John Tschohl: el principal
experto mundial en servicio, asegura que lograr que los clientes regresen una y
otra vez (y no se vayan con la competencia), es el talento gerencial más
codiciado del mundo. Aquí están los ocho pasos que recomienda para brindar un
servicio de excelencia.
1. Enfócate en la estrategia. Es
vital el compromiso de largo plazo de la dirección general y todos los mandos
superiores. El cambio es imposible sin una voluntad real "desde
arriba". La gran ventaja: desarrollar un correcto plan de servicio al
cliente te posicionará 10 años adelante de tu competencia. Podrán copiar tus
precios, pero no podrán imitar tus habilidades.

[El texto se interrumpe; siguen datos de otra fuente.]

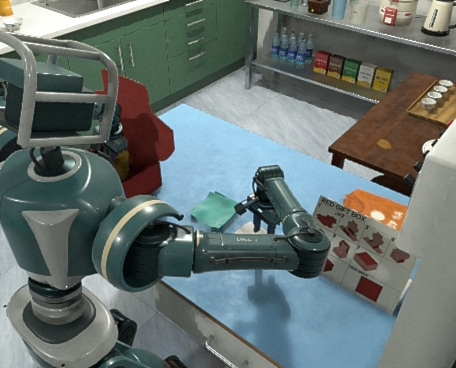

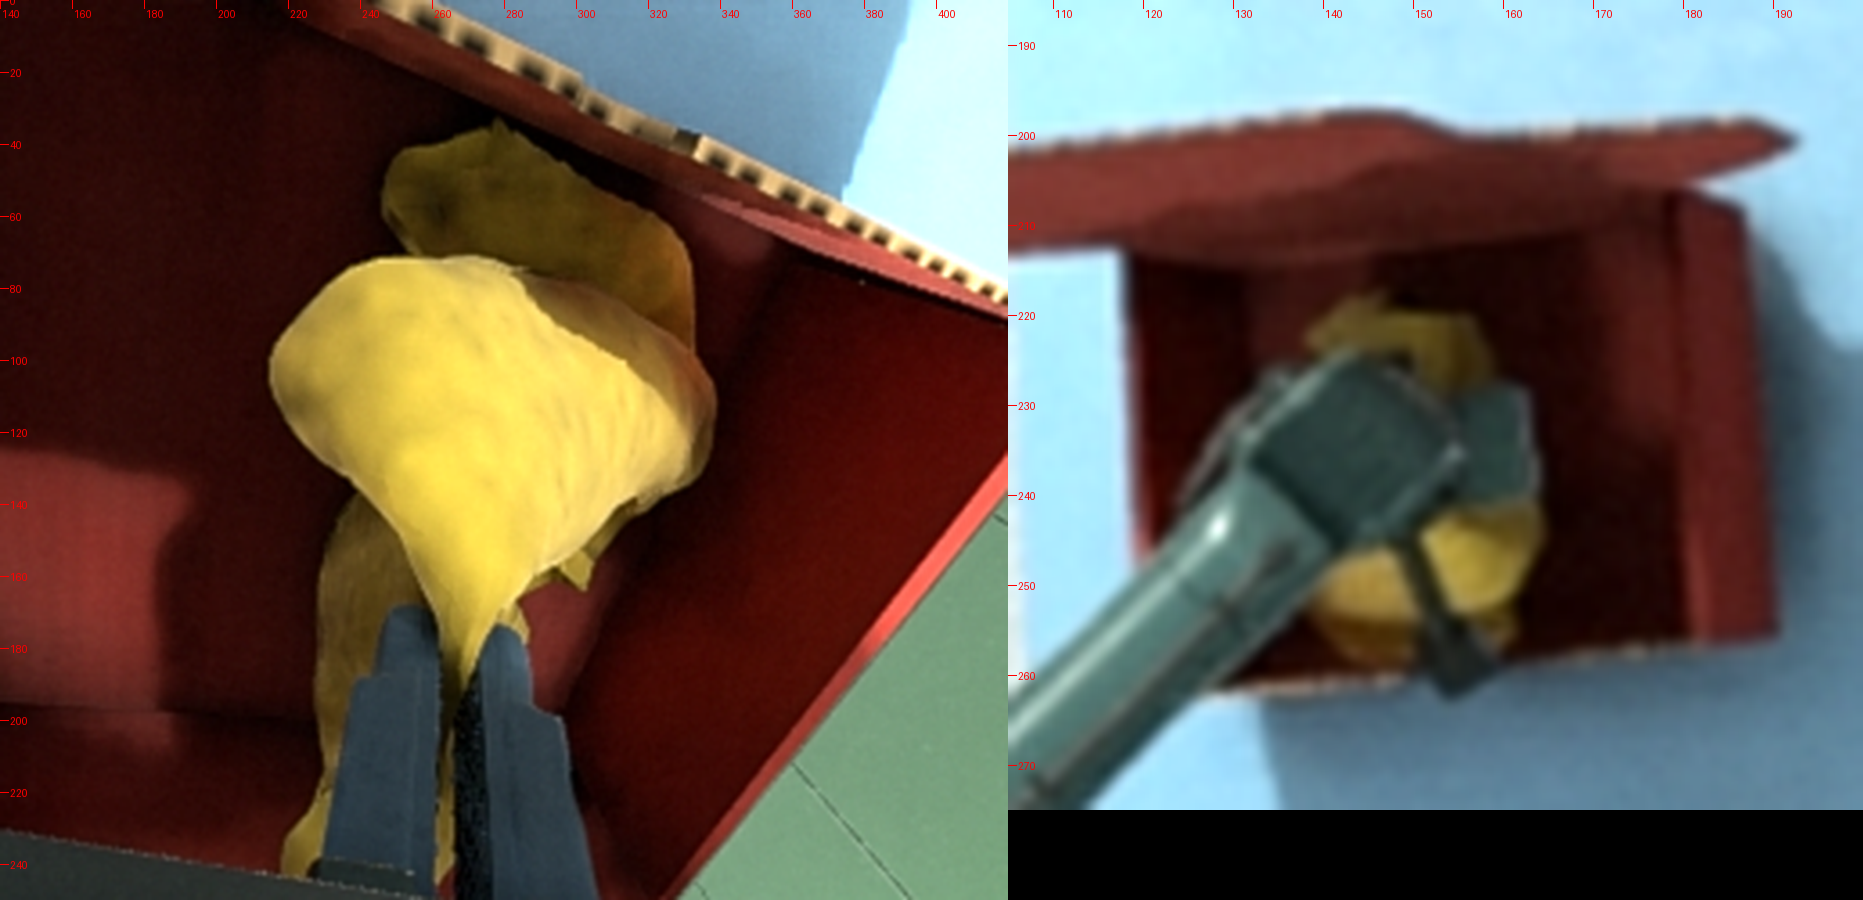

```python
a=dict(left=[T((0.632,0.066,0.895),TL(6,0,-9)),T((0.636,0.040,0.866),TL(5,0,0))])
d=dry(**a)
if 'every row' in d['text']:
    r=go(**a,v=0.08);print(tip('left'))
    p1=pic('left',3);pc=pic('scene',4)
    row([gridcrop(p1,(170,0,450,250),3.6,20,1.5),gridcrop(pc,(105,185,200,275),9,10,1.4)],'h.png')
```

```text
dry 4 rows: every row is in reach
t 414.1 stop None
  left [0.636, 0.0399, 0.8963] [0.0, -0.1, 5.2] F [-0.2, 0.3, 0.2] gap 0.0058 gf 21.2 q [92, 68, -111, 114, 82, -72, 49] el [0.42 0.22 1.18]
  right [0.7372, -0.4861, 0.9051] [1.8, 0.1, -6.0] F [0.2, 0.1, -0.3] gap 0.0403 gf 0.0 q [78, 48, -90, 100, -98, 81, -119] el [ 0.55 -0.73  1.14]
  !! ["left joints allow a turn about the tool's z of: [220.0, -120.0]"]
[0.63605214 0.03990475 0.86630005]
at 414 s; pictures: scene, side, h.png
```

2. Vuélcate al cliente. Enfoca
toda la organización hacia un mismo objetivo: hac
er de la empresa un "negocio de servicio al cliente". Los procedimientos deben facilitarle la vida. Muchas organizaciones están más preocupadas de "su negocio" que de atender al "verdadero jefe", sin entender que "él" es realmente el negocio. La pregunta es: ¿qué puedes hacer para orientarte más al cliente?
3. Valora la velocidad. Las cosas
no se hacen mañana, sino ahora. Eso significa facilitar procesos y,
probablemente, despedir a la gente que no ayuda a adquirir la velocidad
requerida para atender a los clientes a través de un servicio extraordinario.
El objetivo es facilitarles a los clientes hacer negocios contigo.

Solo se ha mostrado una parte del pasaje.